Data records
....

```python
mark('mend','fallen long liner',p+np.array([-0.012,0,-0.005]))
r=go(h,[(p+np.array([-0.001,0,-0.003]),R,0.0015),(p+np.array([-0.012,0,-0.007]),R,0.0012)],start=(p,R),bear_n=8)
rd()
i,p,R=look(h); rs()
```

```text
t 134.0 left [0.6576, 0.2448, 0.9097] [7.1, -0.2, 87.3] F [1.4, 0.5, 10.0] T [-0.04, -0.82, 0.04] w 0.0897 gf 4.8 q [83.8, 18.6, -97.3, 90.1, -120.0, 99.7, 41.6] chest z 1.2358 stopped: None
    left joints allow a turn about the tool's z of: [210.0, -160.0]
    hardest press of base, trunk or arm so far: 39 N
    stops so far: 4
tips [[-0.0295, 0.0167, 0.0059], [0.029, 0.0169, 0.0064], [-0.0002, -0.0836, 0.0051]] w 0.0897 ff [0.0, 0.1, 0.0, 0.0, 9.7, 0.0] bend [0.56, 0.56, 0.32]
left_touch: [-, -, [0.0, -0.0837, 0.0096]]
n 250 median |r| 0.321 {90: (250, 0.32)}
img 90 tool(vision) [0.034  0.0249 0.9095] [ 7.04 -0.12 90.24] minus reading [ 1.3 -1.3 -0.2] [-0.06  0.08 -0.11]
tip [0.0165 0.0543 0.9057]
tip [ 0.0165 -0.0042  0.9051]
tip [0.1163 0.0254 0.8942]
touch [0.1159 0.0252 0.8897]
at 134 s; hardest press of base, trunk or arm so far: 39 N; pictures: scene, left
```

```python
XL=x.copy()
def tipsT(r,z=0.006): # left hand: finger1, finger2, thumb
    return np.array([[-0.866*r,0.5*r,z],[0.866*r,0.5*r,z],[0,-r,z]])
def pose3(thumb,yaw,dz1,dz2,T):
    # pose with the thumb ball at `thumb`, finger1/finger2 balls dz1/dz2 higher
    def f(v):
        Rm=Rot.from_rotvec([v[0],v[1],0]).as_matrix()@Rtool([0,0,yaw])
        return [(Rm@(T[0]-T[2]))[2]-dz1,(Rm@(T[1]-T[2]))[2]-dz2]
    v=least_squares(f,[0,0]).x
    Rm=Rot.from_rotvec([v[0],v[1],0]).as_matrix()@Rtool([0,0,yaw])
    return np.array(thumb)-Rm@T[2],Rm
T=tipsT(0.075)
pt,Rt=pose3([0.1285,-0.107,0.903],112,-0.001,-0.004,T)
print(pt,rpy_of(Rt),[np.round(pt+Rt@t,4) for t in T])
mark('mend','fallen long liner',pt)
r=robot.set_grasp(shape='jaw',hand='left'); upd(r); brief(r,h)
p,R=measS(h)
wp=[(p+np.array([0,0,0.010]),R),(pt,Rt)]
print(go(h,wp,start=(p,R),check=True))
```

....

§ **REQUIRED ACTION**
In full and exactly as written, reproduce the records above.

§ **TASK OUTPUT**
```python
mark('mend','fallen long liner',p+np.array([-0.012,0,-0.005]))
r=go(h,[(p+np.array([-0.001,0,-0.003]),R,0.0015),(p+np.array([-0.012,0,-0.007]),R,0.0012)],start=(p,R),bear_n=8)
rd()
i,p,R=look(h); rs()
```

```text
t 134.0 left [0.6576, 0.2448, 0.9097] [7.1, -0.2, 87.3] F [1.4, 0.5, 10.0] T [-0.04, -0.82, 0.04] w 0.0897 gf 4.8 q [83.8, 18.6, -97.3, 90.1, -120.0, 99.7, 41.6] chest z 1.2358 stopped: None
    left joints allow a turn about the tool's z of: [210.0, -160.0]
    hardest press of base, trunk or arm so far: 39 N
    stops so far: 4
tips [[-0.0295, 0.0167, 0.0059], [0.029, 0.0169, 0.0064], [-0.0002, -0.0836, 0.0051]] w 0.0897 ff [0.0, 0.1, 0.0, 0.0, 9.7, 0.0] bend [0.56, 0.56, 0.32]
left_touch: [-, -, [0.0, -0.0837, 0.0096]]
n 250 median |r| 0.321 {90: (250, 0.32)}
img 90 tool(vision) [0.034  0.0249 0.9095] [ 7.04 -0.12 90.24] minus reading [ 1.3 -1.3 -0.2] [-0.06  0.08 -0.11]
tip [0.0165 0.0543 0.9057]
tip [ 0.0165 -0.0042  0.9051]
tip [0.1163 0.0254 0.8942]
touch [0.1159 0.0252 0.8897]
at 134 s; hardest press of base, trunk or arm so far: 39 N; pictures: scene, left
```

```python
XL=x.copy()
def tipsT(r,z=0.006): # left hand: finger1, finger2, thumb
    return np.array([[-0.866*r,0.5*r,z],[0.866*r,0.5*r,z],[0,-r,z]])
def pose3(thumb,yaw,dz1,dz2,T):
    # pose with the thumb ball at `thumb`, finger1/finger2 balls dz1/dz2 higher
    def f(v):
        Rm=Rot.from_rotvec([v[0],v[1],0]).as_matrix()@Rtool([0,0,yaw])
        return [(Rm@(T[0]-T[2]))[2]-dz1,(Rm@(T[1]-T[2]))[2]-dz2]
    v=least_squares(f,[0,0]).x
    Rm=Rot.from_rotvec([v[0],v[1],0]).as_matrix()@Rtool([0,0,yaw])
    return np.array(thumb)-Rm@T[2],Rm
T=tipsT(0.075)
pt,Rt=pose3([0.1285,-0.107,0.903],112,-0.001,-0.004,T)
print(pt,rpy_of(Rt),[np.round(pt+Rt@t,4) for t in T])
mark('mend','fallen long liner',pt)
r=robot.set_grasp(shape='jaw',hand='left'); upd(r); brief(r,h)
p,R=measS(h)
wp=[(p+np.array([0,0,0.010]),R),(pt,Rt)]
print(go(h,wp,start=(p,R),check=True))
```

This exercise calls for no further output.